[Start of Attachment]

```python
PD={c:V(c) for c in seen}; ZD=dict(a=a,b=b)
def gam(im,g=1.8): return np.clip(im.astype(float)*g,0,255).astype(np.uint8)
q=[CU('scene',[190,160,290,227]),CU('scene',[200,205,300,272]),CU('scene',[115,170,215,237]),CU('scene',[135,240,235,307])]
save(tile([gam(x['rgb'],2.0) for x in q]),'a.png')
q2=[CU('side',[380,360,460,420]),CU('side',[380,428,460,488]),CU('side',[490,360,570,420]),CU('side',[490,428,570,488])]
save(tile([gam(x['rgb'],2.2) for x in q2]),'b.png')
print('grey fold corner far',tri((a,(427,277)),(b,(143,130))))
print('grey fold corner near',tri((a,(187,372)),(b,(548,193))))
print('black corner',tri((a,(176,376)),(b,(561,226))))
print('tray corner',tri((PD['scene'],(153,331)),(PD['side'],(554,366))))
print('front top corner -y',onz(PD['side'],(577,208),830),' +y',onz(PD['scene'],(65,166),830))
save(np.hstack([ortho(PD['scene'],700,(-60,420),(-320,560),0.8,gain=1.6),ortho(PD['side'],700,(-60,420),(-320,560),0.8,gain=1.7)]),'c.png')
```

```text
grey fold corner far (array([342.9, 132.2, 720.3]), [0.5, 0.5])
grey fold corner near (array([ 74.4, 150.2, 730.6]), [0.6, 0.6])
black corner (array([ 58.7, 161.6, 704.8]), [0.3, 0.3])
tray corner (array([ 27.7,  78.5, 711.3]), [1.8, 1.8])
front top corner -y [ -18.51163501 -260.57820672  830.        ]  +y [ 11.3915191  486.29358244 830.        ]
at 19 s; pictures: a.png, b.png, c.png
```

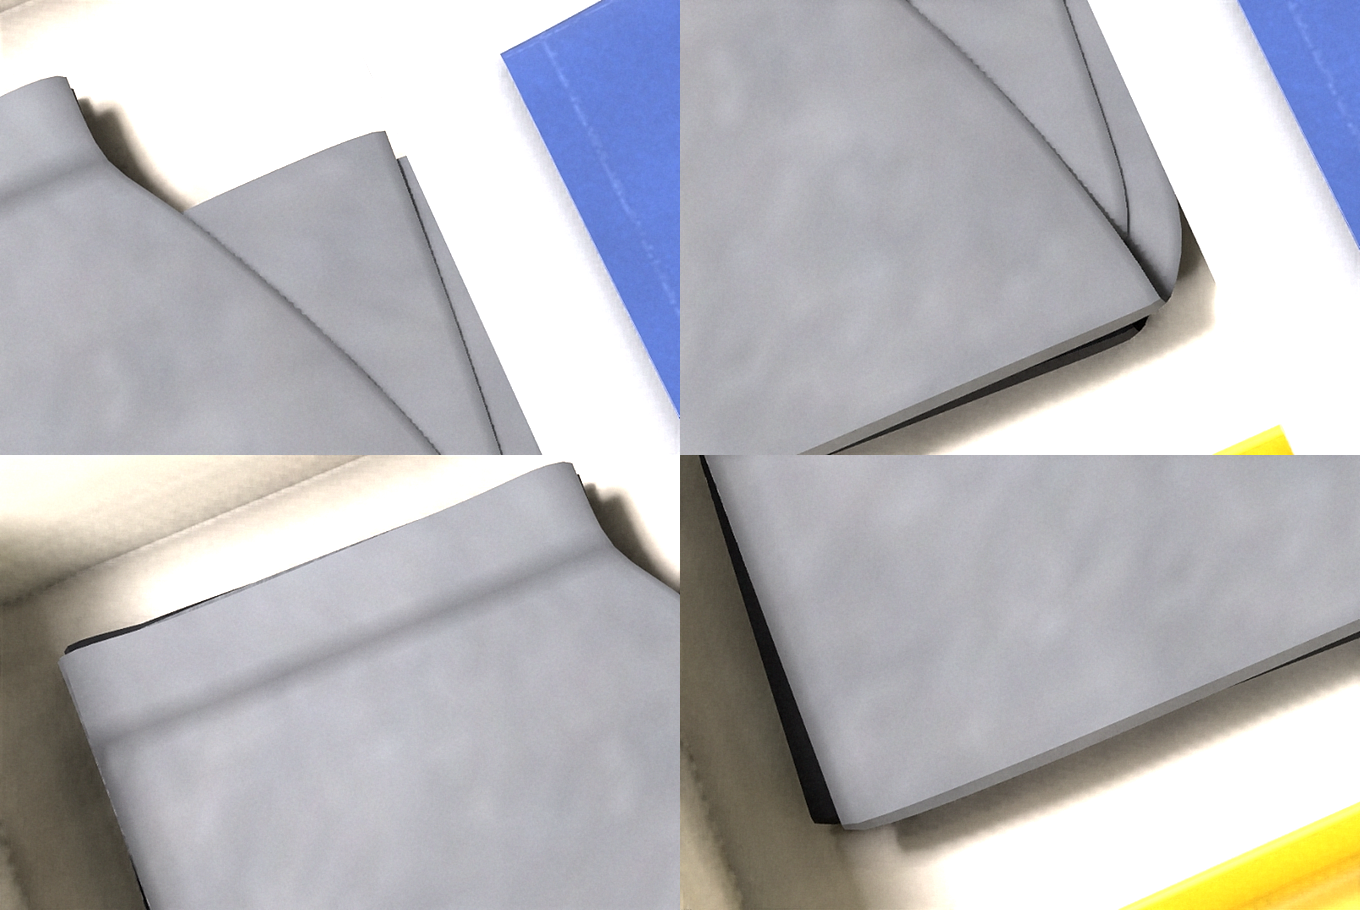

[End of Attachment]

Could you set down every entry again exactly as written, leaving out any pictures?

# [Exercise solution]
```python
PD={c:V(c) for c in seen}; ZD=dict(a=a,b=b)
def gam(im,g=1.8): return np.clip(im.astype(float)*g,0,255).astype(np.uint8)
q=[CU('scene',[190,160,290,227]),CU('scene',[200,205,300,272]),CU('scene',[115,170,215,237]),CU('scene',[135,240,235,307])]
save(tile([gam(x['rgb'],2.0) for x in q]),'a.png')
q2=[CU('side',[380,360,460,420]),CU('side',[380,428,460,488]),CU('side',[490,360,570,420]),CU('side',[490,428,570,488])]
save(tile([gam(x['rgb'],2.2) for x in q2]),'b.png')
print('grey fold corner far',tri((a,(427,277)),(b,(143,130))))
print('grey fold corner near',tri((a,(187,372)),(b,(548,193))))
print('black corner',tri((a,(176,376)),(b,(561,226))))
print('tray corner',tri((PD['scene'],(153,331)),(PD['side'],(554,366))))
print('front top corner -y',onz(PD['side'],(577,208),830),' +y',onz(PD['scene'],(65,166),830))
save(np.hstack([ortho(PD['scene'],700,(-60,420),(-320,560),0.8,gain=1.6),ortho(PD['side'],700,(-60,420),(-320,560),0.8,gain=1.7)]),'c.png')
```

```text
grey fold corner far (array([342.9, 132.2, 720.3]), [0.5, 0.5])
grey fold corner near (array([ 74.4, 150.2, 730.6]), [0.6, 0.6])
black corner (array([ 58.7, 161.6, 704.8]), [0.3, 0.3])
tray corner (array([ 27.7,  78.5, 711.3]), [1.8, 1.8])
front top corner -y [ -18.51163501 -260.57820672  830.        ]  +y [ 11.3915191  486.29358244 830.        ]
at 19 s; pictures: a.png, b.png, c.png
```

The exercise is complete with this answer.